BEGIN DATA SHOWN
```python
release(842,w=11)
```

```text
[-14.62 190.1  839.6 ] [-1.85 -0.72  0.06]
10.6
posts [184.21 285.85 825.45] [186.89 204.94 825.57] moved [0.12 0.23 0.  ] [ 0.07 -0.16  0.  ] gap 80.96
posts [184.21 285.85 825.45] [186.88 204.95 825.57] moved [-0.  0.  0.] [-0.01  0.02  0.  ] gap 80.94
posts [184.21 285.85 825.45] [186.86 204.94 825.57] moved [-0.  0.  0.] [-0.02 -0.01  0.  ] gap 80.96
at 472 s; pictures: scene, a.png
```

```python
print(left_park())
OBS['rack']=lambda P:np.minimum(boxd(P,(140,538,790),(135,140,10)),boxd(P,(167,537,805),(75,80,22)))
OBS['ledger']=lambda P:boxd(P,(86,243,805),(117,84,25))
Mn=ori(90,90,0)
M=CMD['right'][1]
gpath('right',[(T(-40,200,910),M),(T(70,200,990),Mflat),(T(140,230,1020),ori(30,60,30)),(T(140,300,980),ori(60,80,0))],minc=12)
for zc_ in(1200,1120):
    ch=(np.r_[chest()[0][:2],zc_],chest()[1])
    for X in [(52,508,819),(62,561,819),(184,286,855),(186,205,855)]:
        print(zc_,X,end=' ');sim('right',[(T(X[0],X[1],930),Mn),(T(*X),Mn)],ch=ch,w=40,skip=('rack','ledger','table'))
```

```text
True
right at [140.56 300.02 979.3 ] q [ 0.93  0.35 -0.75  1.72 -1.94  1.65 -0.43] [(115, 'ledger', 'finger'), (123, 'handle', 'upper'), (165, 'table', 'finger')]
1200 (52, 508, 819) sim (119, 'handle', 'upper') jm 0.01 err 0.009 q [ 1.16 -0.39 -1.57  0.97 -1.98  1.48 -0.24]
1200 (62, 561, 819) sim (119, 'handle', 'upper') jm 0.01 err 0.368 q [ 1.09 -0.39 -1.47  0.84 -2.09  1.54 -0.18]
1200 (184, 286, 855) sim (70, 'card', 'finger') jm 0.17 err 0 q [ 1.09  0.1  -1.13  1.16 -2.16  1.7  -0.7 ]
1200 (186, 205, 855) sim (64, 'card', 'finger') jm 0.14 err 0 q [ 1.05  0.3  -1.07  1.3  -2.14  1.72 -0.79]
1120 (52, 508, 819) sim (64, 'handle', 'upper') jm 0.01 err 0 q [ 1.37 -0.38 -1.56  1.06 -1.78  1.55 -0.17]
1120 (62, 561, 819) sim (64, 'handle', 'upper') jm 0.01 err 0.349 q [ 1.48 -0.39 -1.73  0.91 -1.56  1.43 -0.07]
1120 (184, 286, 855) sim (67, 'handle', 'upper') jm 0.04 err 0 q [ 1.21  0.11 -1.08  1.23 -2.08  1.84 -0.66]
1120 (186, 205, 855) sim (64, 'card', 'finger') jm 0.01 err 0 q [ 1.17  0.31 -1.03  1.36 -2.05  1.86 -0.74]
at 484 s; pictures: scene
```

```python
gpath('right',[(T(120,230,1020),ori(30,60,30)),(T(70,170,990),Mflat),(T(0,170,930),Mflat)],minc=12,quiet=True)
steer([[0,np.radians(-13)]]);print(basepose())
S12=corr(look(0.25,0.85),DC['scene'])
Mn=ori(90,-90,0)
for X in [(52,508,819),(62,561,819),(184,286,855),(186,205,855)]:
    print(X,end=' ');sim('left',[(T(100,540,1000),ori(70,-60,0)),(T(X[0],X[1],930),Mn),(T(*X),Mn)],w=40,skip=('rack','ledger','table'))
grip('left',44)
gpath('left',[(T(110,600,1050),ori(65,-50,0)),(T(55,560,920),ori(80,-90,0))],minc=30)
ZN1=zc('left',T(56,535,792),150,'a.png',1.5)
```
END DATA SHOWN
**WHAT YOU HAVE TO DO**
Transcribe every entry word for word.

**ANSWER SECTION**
```python
release(842,w=11)
```

```text
[-14.62 190.1  839.6 ] [-1.85 -0.72  0.06]
10.6
posts [184.21 285.85 825.45] [186.89 204.94 825.57] moved [0.12 0.23 0.  ] [ 0.07 -0.16  0.  ] gap 80.96
posts [184.21 285.85 825.45] [186.88 204.95 825.57] moved [-0.  0.  0.] [-0.01  0.02  0.  ] gap 80.94
posts [184.21 285.85 825.45] [186.86 204.94 825.57] moved [-0.  0.  0.] [-0.02 -0.01  0.  ] gap 80.96
at 472 s; pictures: scene, a.png
```

```python
print(left_park())
OBS['rack']=lambda P:np.minimum(boxd(P,(140,538,790),(135,140,10)),boxd(P,(167,537,805),(75,80,22)))
OBS['ledger']=lambda P:boxd(P,(86,243,805),(117,84,25))
Mn=ori(90,90,0)
M=CMD['right'][1]
gpath('right',[(T(-40,200,910),M),(T(70,200,990),Mflat),(T(140,230,1020),ori(30,60,30)),(T(140,300,980),ori(60,80,0))],minc=12)
for zc_ in(1200,1120):
    ch=(np.r_[chest()[0][:2],zc_],chest()[1])
    for X in [(52,508,819),(62,561,819),(184,286,855),(186,205,855)]:
        print(zc_,X,end=' ');sim('right',[(T(X[0],X[1],930),Mn),(T(*X),Mn)],ch=ch,w=40,skip=('rack','ledger','table'))
```

```text
True
right at [140.56 300.02 979.3 ] q [ 0.93  0.35 -0.75  1.72 -1.94  1.65 -0.43] [(115, 'ledger', 'finger'), (123, 'handle', 'upper'), (165, 'table', 'finger')]
1200 (52, 508, 819) sim (119, 'handle', 'upper') jm 0.01 err 0.009 q [ 1.16 -0.39 -1.57  0.97 -1.98  1.48 -0.24]
1200 (62, 561, 819) sim (119, 'handle', 'upper') jm 0.01 err 0.368 q [ 1.09 -0.39 -1.47  0.84 -2.09  1.54 -0.18]
1200 (184, 286, 855) sim (70, 'card', 'finger') jm 0.17 err 0 q [ 1.09  0.1  -1.13  1.16 -2.16  1.7  -0.7 ]
1200 (186, 205, 855) sim (64, 'card', 'finger') jm 0.14 err 0 q [ 1.05  0.3  -1.07  1.3  -2.14  1.72 -0.79]
1120 (52, 508, 819) sim (64, 'handle', 'upper') jm 0.01 err 0 q [ 1.37 -0.38 -1.56  1.06 -1.78  1.55 -0.17]
1120 (62, 561, 819) sim (64, 'handle', 'upper') jm 0.01 err 0.349 q [ 1.48 -0.39 -1.73  0.91 -1.56  1.43 -0.07]
1120 (184, 286, 855) sim (67, 'handle', 'upper') jm 0.04 err 0 q [ 1.21  0.11 -1.08  1.23 -2.08  1.84 -0.66]
1120 (186, 205, 855) sim (64, 'card', 'finger') jm 0.01 err 0 q [ 1.17  0.31 -1.03  1.36 -2.05  1.86 -0.74]
at 484 s; pictures: scene
```

```python
gpath('right',[(T(120,230,1020),ori(30,60,30)),(T(70,170,990),Mflat),(T(0,170,930),Mflat)],minc=12,quiet=True)
steer([[0,np.radians(-13)]]);print(basepose())
S12=corr(look(0.25,0.85),DC['scene'])
Mn=ori(90,-90,0)
for X in [(52,508,819),(62,561,819),(184,286,855),(186,205,855)]:
    print(X,end=' ');sim('left',[(T(100,540,1000),ori(70,-60,0)),(T(X[0],X[1],930),Mn),(T(*X),Mn)],w=40,skip=('rack','ledger','table'))
grip('left',44)
gpath('left',[(T(110,600,1050),ori(65,-50,0)),(T(55,560,920),ori(80,-90,0))],minc=30)
ZN1=zc('left',T(56,535,792),150,'a.png',1.5)
```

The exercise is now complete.